Porozumienia ekumeniczne nie mają oddźwięku wśród wiernych

KAI/a.

publikacja 02.08.2008 20:14

Porozumienia ekumeniczne nie mają oddźwięku wśród wiernych - ubolewa ukraiński teolog prawosławny Anton Arżakowski.

31 lipca w La Salette we Francji III zakończyło się Międzynarodowe Sympozjum „Drogi pojednania w Europie”, tym razem poświęcone Rosji. Polskę reprezentował na nim ks. prof. Stanisław Rabiej w Uniwersytetu Opolskiego. Arżakowski, który jest dyrektorem Instytutu Studiów Ekumenicznych i profesorem Uniwersytetu Katolickiego we Lwowie, wyjaśnił w rozmowie z dziennikiem „La Croix”, że główną przeszkodą w teologicznym dialogu katolicko-prawosławnym pozostaje rola Biskupa Rzymu. Jednak po 1979 r. podpisano wiele porozumień w innych kwestiach. – Trudność polega na recepcji tych porozumień na poziomie wiernych: często są one słabo rozpropagowane i dlatego mają niewielki oddźwięk – wyjaśnił Arżakowski.
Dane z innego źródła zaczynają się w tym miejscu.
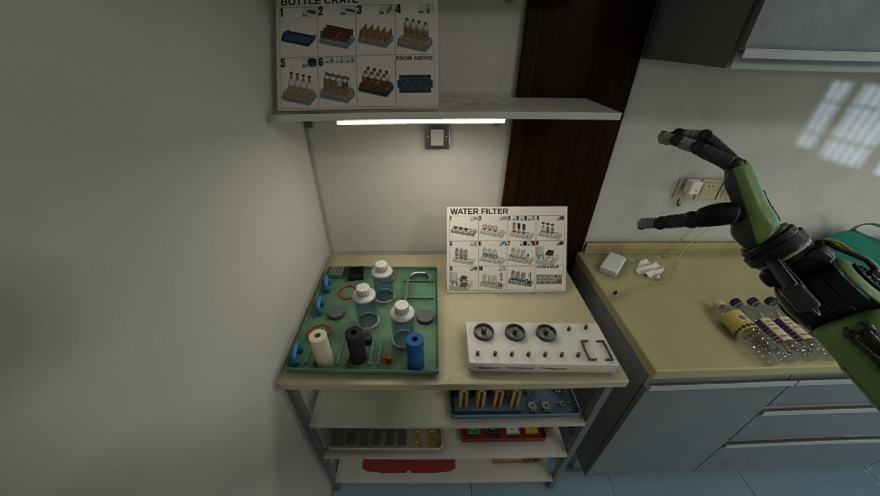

Jego zdaniem geniusz Soboru Watykańskiego II wyraził się w sformułowaniu konstytucji „Lumen gentium”, że „Kościół Chrystusowy trwa w Kościele katolickim”. – Oznacza to, że Kościół mistyczny jest szerszy niż Kościoły instytucjonalne. Od tej pory można było mówić o Kościele prawosławnym jako siostrzanym – wyjaśnił Arżakowski. Uważa on, że obecnie problem dla ekumenizmu stanowi tendencja, przejawiająca się w niedawnej deklaracji watykańskiej, że „tylko Kościół katolicki może twierdzić, iż Kościół mistyczny jest szerszy niż Kościół instytucjonalny”. Jednak podobne usztywnienie stanowiska można zauważyć także po stronie prawosławnej. - Myślę, że ekumenizm wymaga spełnienia jednego warunku: aby można było łatwo rozmawiać z innymi, trzeba być pewnym samego siebie, co zakłada uleczenie ran przeszłości. W Europie Wschodniej wymaga to jeszcze wiele pracy – stwierdził prawosławny teolog.